Katarina Schickling:
Das ist eine Zeit, wo es auch mal für kurze Zeit so einen richtigen Boom in Sachen Umweltpolitik in Deutschland gab. Die FDP hat das ja damals als Thema entdeckt in der sozialliberalen Koalition noch mit dem Kanzler Brandt. Und da ist einiges passiert. Also Gründung des Bundesumweltamts und so. Können Sie sich erinnern, dass das damals in der Gesellschaft auch mit Wohlwollen aufgenommen worden wäre? War das interessant für die Leute?
Trittin:
Es gab natürlich etwas, was in besonderer Weise die Menschen umgetrieben hat: Das war dann die sogenannte Ölkrise, wo infolge dessen, um Öl zu sparen, man ja vier Wochen lang am Sonntag nicht fahren durfte.

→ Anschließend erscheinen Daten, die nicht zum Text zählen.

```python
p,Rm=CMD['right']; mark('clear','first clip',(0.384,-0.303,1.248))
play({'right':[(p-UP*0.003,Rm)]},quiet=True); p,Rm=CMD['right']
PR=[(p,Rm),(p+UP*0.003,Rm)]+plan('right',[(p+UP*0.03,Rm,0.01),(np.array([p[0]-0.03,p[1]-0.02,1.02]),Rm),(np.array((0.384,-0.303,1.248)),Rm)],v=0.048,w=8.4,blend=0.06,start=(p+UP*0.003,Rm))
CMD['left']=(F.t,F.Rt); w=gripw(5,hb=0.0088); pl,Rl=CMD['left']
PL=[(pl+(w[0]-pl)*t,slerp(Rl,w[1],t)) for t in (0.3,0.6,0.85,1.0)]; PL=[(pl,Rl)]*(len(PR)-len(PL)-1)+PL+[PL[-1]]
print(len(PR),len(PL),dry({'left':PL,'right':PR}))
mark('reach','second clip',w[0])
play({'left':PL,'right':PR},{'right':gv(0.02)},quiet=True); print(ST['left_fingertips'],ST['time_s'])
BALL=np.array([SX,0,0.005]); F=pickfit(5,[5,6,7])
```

Ein sehr, sehr interessantes Erlebnis, das hat man heute nur auf Demos: Fahrrad fahren oder Rollschuh laufen auf einer Autobahn. Das konnte man da entsprechend machen. Und das war der erste Punkt, wo man plötzlich begriffen hat, dass Energie eben nicht vom Himmel fällt, sondern aus Regionen kommt, die unsicher sind. Und dann begannen natürlich auch erste Diskussionen. Da sollte es eine Anlage namens „Grovian“ geben. Das galt als sehr verwegenes Projekt, nämlich mit dem man mit Hilfe von Wind Strom erzeugen wollte. Das Projekt ist gescheitert. Heute schmunzeln wir: Die größeren Windanlagen sind alle größer als Grovian.
Katarina Schickling:
Damals wurde das Umweltthema ja in erster Linie immer so gedacht auch unter diesem peak oil-Aspekt. Also könnte uns die Energie ausgehen.
Trittin:
Die Theorie vom peak oil, die ja begründet war auch mit der Diskussion um Grenzen des Wachstums hat im Grunde genommen die Umweltbewegung bis in die 2000er Jahre rein geprägt. Erst mit Fortschreiten der Klimadiskussion, mit der Definition eines 1,5-Grad-Ziels setzte sich langsam die Erkenntnis durch, dass wir auf dem peak oil nicht warten dürfen, sondern im Gegenteil wir dafür sorgen müssen, dass 80 % der heute bekannten Ressourcen im Bereich Öl, Gas und Kohle unter der Erde bleiben müssen, wenn wir das 1,5-Grad-Ziel oder ein 2-Grad-Ziel auch nur einhalten wollen.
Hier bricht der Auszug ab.